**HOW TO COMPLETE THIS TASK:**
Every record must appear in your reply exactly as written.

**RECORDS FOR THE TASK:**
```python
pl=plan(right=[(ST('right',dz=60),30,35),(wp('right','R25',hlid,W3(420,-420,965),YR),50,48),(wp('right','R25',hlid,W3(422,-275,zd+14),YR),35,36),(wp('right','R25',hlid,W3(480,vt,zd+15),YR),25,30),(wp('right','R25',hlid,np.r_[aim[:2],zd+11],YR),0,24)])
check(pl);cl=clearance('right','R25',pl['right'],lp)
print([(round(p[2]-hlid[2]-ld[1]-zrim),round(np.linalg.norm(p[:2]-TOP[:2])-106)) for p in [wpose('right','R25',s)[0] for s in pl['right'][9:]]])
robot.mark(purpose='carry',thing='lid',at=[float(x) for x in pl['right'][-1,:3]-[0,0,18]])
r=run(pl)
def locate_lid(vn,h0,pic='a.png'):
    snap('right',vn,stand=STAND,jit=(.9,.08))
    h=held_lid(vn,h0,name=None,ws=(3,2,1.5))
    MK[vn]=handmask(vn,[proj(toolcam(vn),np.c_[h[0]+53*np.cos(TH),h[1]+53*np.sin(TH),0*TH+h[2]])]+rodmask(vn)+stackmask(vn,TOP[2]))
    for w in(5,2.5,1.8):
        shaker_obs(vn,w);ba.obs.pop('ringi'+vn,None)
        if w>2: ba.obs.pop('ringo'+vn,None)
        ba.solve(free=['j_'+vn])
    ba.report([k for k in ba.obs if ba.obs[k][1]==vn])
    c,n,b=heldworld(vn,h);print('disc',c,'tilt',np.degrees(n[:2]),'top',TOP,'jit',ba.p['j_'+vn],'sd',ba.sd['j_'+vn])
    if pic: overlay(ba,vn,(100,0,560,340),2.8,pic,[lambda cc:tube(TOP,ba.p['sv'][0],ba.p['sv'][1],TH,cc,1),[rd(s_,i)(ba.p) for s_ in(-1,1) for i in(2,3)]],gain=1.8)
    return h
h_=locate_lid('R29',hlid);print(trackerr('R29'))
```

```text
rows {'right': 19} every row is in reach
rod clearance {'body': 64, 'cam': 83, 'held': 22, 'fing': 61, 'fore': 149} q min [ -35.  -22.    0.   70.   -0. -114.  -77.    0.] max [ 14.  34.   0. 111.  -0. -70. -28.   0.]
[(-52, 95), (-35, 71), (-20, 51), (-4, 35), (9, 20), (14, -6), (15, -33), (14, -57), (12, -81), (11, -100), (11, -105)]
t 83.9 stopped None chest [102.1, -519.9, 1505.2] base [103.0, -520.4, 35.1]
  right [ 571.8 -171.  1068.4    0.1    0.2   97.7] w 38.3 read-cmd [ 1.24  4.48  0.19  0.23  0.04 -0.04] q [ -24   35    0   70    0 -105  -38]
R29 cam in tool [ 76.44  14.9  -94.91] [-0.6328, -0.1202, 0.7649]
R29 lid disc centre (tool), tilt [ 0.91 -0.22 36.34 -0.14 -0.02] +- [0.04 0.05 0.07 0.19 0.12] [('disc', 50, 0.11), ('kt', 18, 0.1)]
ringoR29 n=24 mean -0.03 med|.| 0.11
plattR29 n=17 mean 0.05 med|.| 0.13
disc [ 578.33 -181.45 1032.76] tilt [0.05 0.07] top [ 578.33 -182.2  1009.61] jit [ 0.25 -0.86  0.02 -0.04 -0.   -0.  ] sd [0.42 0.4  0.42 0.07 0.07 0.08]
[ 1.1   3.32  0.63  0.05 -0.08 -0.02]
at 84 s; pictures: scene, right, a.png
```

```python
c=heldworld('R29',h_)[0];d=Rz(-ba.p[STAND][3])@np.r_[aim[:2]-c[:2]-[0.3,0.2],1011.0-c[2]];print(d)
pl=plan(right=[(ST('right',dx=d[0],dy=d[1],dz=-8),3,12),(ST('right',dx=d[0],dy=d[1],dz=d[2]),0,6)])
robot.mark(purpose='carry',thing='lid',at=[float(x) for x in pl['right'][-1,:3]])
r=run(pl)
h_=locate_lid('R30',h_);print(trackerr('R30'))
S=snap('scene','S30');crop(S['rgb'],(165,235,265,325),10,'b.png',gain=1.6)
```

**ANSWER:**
```python
pl=plan(right=[(ST('right',dz=60),30,35),(wp('right','R25',hlid,W3(420,-420,965),YR),50,48),(wp('right','R25',hlid,W3(422,-275,zd+14),YR),35,36),(wp('right','R25',hlid,W3(480,vt,zd+15),YR),25,30),(wp('right','R25',hlid,np.r_[aim[:2],zd+11],YR),0,24)])
check(pl);cl=clearance('right','R25',pl['right'],lp)
print([(round(p[2]-hlid[2]-ld[1]-zrim),round(np.linalg.norm(p[:2]-TOP[:2])-106)) for p in [wpose('right','R25',s)[0] for s in pl['right'][9:]]])
robot.mark(purpose='carry',thing='lid',at=[float(x) for x in pl['right'][-1,:3]-[0,0,18]])
r=run(pl)
def locate_lid(vn,h0,pic='a.png'):
    snap('right',vn,stand=STAND,jit=(.9,.08))
    h=held_lid(vn,h0,name=None,ws=(3,2,1.5))
    MK[vn]=handmask(vn,[proj(toolcam(vn),np.c_[h[0]+53*np.cos(TH),h[1]+53*np.sin(TH),0*TH+h[2]])]+rodmask(vn)+stackmask(vn,TOP[2]))
    for w in(5,2.5,1.8):
        shaker_obs(vn,w);ba.obs.pop('ringi'+vn,None)
        if w>2: ba.obs.pop('ringo'+vn,None)
        ba.solve(free=['j_'+vn])
    ba.report([k for k in ba.obs if ba.obs[k][1]==vn])
    c,n,b=heldworld(vn,h);print('disc',c,'tilt',np.degrees(n[:2]),'top',TOP,'jit',ba.p['j_'+vn],'sd',ba.sd['j_'+vn])
    if pic: overlay(ba,vn,(100,0,560,340),2.8,pic,[lambda cc:tube(TOP,ba.p['sv'][0],ba.p['sv'][1],TH,cc,1),[rd(s_,i)(ba.p) for s_ in(-1,1) for i in(2,3)]],gain=1.8)
    return h
h_=locate_lid('R29',hlid);print(trackerr('R29'))
```

```text
rows {'right': 19} every row is in reach
rod clearance {'body': 64, 'cam': 83, 'held': 22, 'fing': 61, 'fore': 149} q min [ -35.  -22.    0.   70.   -0. -114.  -77.    0.] max [ 14.  34.   0. 111.  -0. -70. -28.   0.]
[(-52, 95), (-35, 71), (-20, 51), (-4, 35), (9, 20), (14, -6), (15, -33), (14, -57), (12, -81), (11, -100), (11, -105)]
t 83.9 stopped None chest [102.1, -519.9, 1505.2] base [103.0, -520.4, 35.1]
  right [ 571.8 -171.  1068.4    0.1    0.2   97.7] w 38.3 read-cmd [ 1.24  4.48  0.19  0.23  0.04 -0.04] q [ -24   35    0   70    0 -105  -38]
R29 cam in tool [ 76.44  14.9  -94.91] [-0.6328, -0.1202, 0.7649]
R29 lid disc centre (tool), tilt [ 0.91 -0.22 36.34 -0.14 -0.02] +- [0.04 0.05 0.07 0.19 0.12] [('disc', 50, 0.11), ('kt', 18, 0.1)]
ringoR29 n=24 mean -0.03 med|.| 0.11
plattR29 n=17 mean 0.05 med|.| 0.13
disc [ 578.33 -181.45 1032.76] tilt [0.05 0.07] top [ 578.33 -182.2  1009.61] jit [ 0.25 -0.86  0.02 -0.04 -0.   -0.  ] sd [0.42 0.4  0.42 0.07 0.07 0.08]
[ 1.1   3.32  0.63  0.05 -0.08 -0.02]
at 84 s; pictures: scene, right, a.png
```

```python
c=heldworld('R29',h_)[0];d=Rz(-ba.p[STAND][3])@np.r_[aim[:2]-c[:2]-[0.3,0.2],1011.0-c[2]];print(d)
pl=plan(right=[(ST('right',dx=d[0],dy=d[1],dz=-8),3,12),(ST('right',dx=d[0],dy=d[1],dz=d[2]),0,6)])
robot.mark(purpose='carry',thing='lid',at=[float(x) for x in pl['right'][-1,:3]])
r=run(pl)
h_=locate_lid('R30',h_);print(trackerr('R30'))
S=snap('scene','S30');crop(S['rgb'],(165,235,265,325),10,'b.png',gain=1.6)
```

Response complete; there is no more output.